One of the key reasons to migrate EDA workloads to the cloud is to take advantage of the ability to scale compute infrastructure up and down as needed. Some compute-intensive tasks—such as power estimation and noise analysis, as well as formal verification—are better suited than others to be broken up into smaller parts across massively distributed compute and storage resources, which is a native cloud approach.
It’s also important to evaluate the compute resources available: How would you access them? What kinds of storage technologies are used? What kinds of cloud instances are available? What kinds of file system options are provided? Where are the data centers located and what is the latency?
Migrating EDA workloads to the cloud takes advantage of the ability to scale compute infrastructure up and down as needed.
To effectively manage distributed workloads, EDA flows are ideally supported by robust job scheduling with streamlined storage. Design and verification solutions that accommodate the addition of cores on-the-fly provide the elasticity for such burst tasks.

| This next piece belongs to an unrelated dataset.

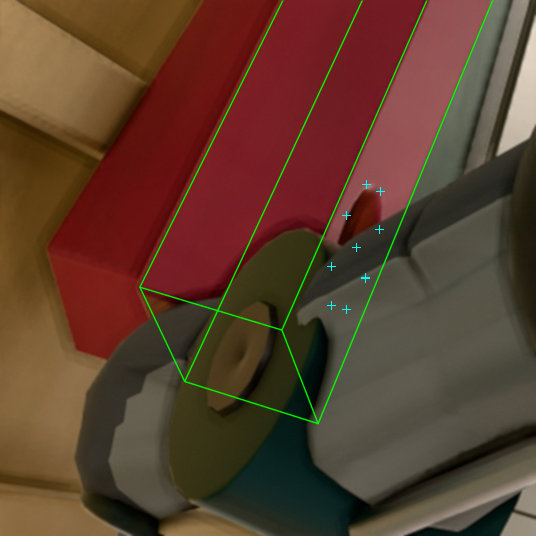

An example of a highly scalable, cloud-based solution for signoff physical verification is Synopsys IC Validator. While physical verification has long relied on a single-CPU approach, in the last decade, we’ve seen a need emerge to utilize a distributed architecture for this task. Our IC Validator engineering team has been innovating, improving its architecture to scale to thousands of cores available on the cloud and implementing a distributed scheduler to make the most efficient use of these compute resources. With its elastic CPU management technology, you can add or remove resources on-the-fly. IC Validator can complete the largest advanced-node physical verification jobs within hours versus what could have taken weeks earlier.
The availability of hybrid scaling is another cloud advantage, providing the flexibility to run certain workloads on premises or on the cloud based on the needs of the task at hand. For example, consider library characterization, a highly parallelizable task that requires a substantial amount of compute resources. Designers often struggle with resource planning for library characterization because of how unpredictable the periods of demand for compute resources are. Utilizing the cloud and a continuous deployment pipeline for library characterization can reduce turnaround time from weeks to days via on-demand access to as much compute resources as needed when needed. Synopsys PrimeLib provides a library characterization solution that scales beyond 10,000 parallel jobs on the cloud, delivering 10x faster turnaround time.
Re-architecting EDA solutions to leverage cloud architectures natively is very important. This is no different than how EDA products embraced multi-threaded and multi-processing opportunities in the past. Embracing new technologies like distributed computing, distributed storage, and micro-service architectures, while keeping in mind the cost of results by building technologies like checkpointing to leverage spot-pricing etc., will go a long way from optimized to native cloud journey.